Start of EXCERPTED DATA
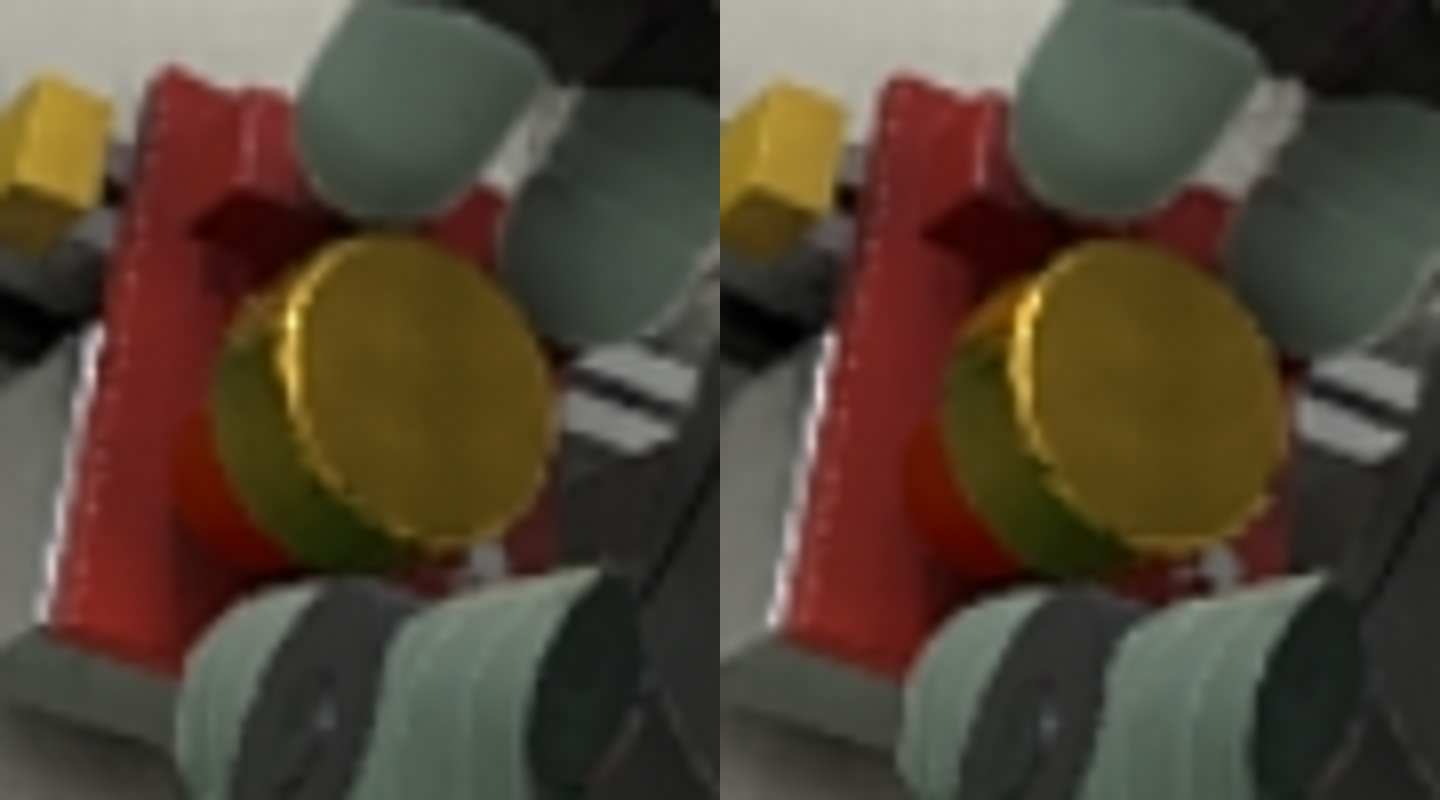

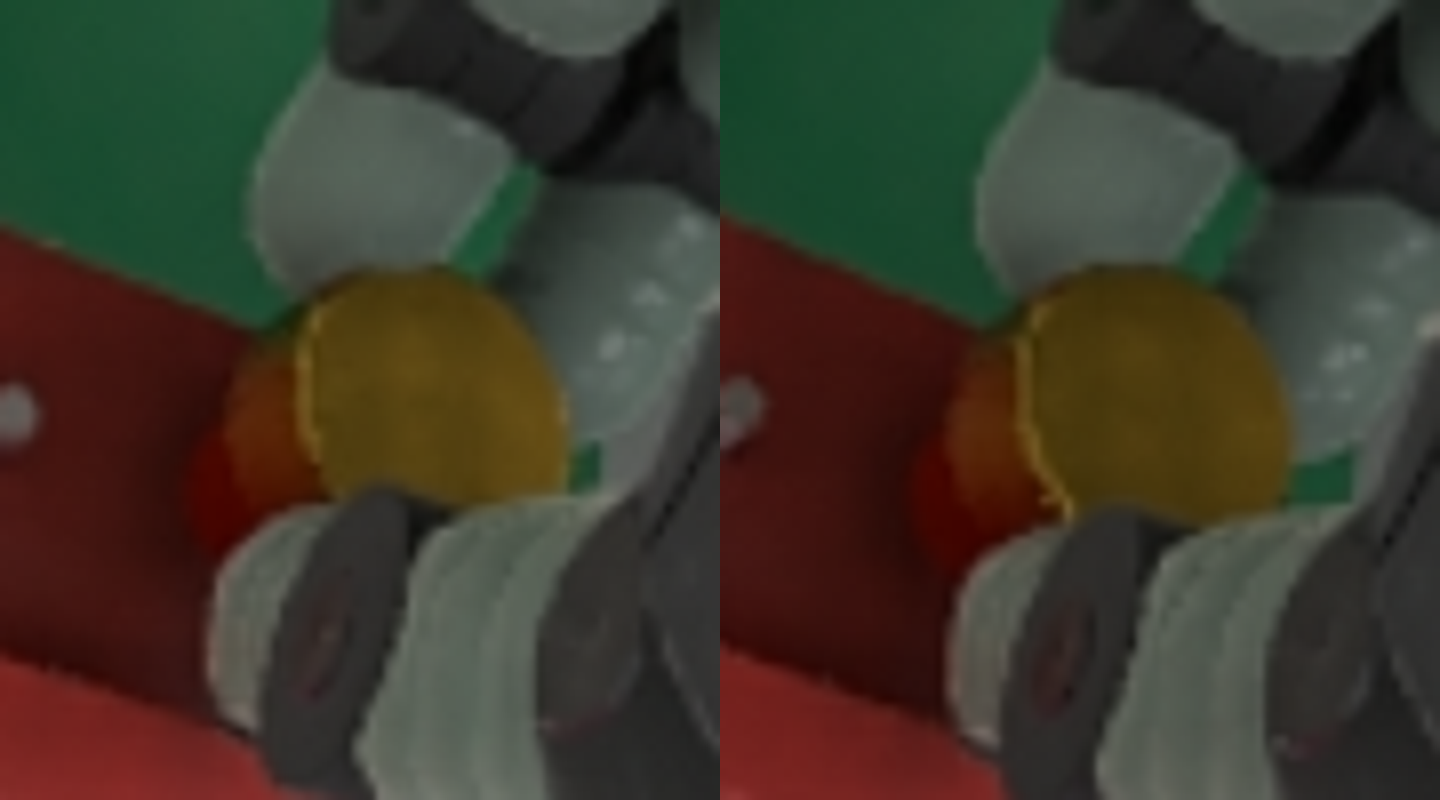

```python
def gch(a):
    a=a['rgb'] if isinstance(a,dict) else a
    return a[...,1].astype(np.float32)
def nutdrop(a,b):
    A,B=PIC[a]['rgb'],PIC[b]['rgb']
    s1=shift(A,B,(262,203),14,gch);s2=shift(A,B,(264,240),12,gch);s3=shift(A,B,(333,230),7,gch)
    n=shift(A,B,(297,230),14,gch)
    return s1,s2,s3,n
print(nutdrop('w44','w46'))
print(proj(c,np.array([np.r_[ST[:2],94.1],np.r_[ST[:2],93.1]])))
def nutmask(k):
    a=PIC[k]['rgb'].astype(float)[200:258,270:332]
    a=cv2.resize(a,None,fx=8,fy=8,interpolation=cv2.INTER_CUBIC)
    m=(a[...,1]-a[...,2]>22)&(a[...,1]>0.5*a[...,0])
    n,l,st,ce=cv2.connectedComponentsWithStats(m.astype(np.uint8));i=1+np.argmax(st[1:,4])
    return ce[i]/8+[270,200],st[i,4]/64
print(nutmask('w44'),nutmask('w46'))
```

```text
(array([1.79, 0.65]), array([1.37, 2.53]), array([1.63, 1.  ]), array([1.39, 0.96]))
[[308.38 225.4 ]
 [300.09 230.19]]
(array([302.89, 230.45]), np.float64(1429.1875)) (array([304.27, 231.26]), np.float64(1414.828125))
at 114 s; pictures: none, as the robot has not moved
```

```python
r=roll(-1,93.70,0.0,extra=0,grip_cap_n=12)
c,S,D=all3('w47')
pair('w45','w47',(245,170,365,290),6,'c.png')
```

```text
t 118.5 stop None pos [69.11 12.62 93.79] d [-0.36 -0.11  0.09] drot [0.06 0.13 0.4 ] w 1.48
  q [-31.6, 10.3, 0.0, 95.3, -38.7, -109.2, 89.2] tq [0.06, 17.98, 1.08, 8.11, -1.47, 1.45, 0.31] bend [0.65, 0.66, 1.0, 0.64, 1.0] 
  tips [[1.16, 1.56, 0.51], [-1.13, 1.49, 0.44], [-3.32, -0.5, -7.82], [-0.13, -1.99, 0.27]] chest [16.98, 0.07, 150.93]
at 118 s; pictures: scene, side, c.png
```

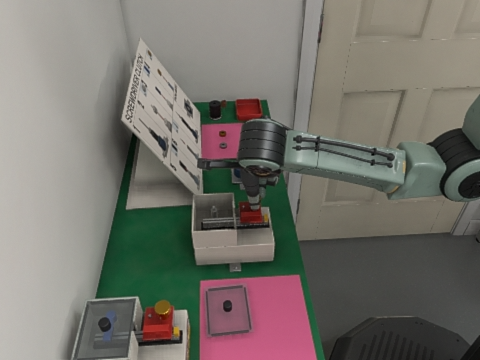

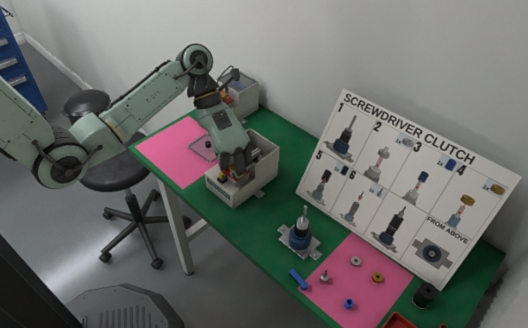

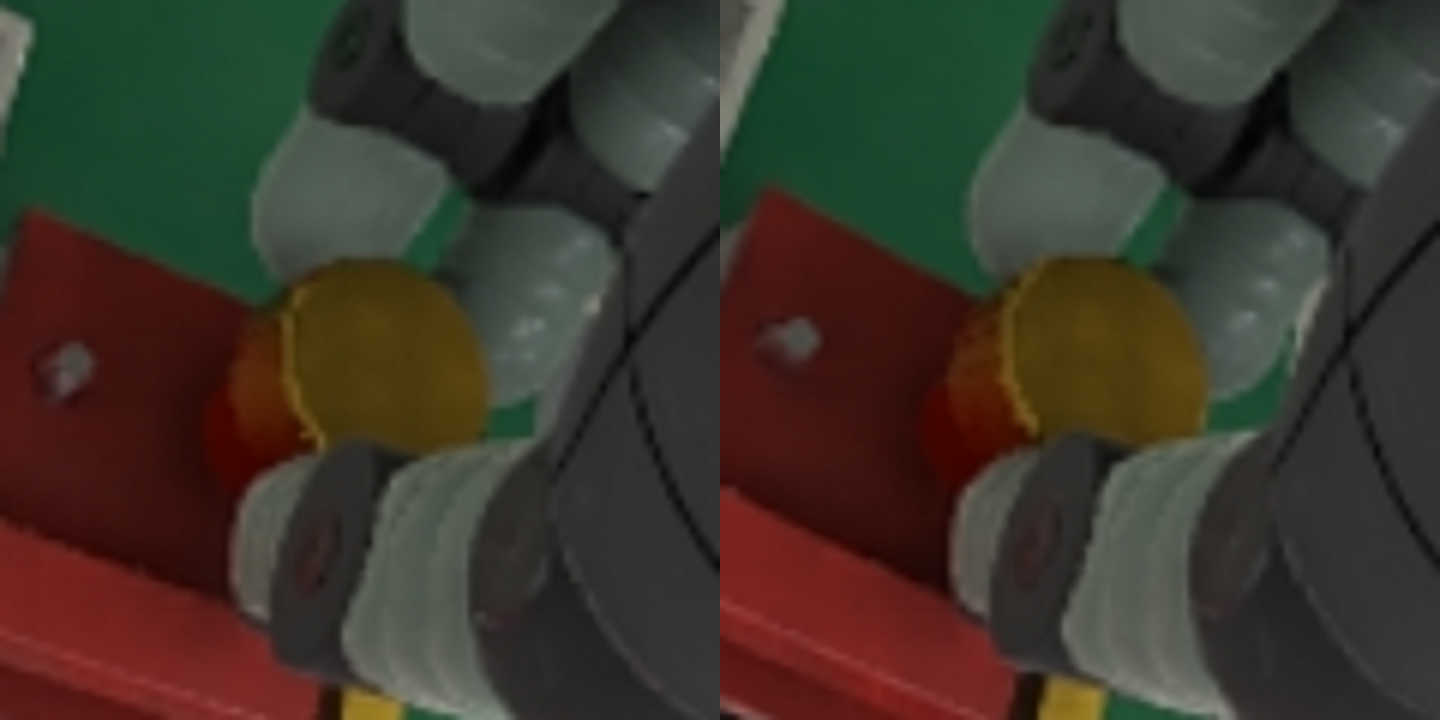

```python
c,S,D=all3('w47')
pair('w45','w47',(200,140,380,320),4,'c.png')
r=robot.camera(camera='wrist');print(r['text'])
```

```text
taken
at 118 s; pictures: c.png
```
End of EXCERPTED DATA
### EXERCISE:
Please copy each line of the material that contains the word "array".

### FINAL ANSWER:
print(proj(c,np.array([np.r_[ST[:2],94.1],np.r_[ST[:2],93.1]])))
(array([1.79, 0.65]), array([1.37, 2.53]), array([1.63, 1.  ]), array([1.39, 0.96]))
(array([302.89, 230.45]), np.float64(1429.1875)) (array([304.27, 231.26]), np.float64(1414.828125))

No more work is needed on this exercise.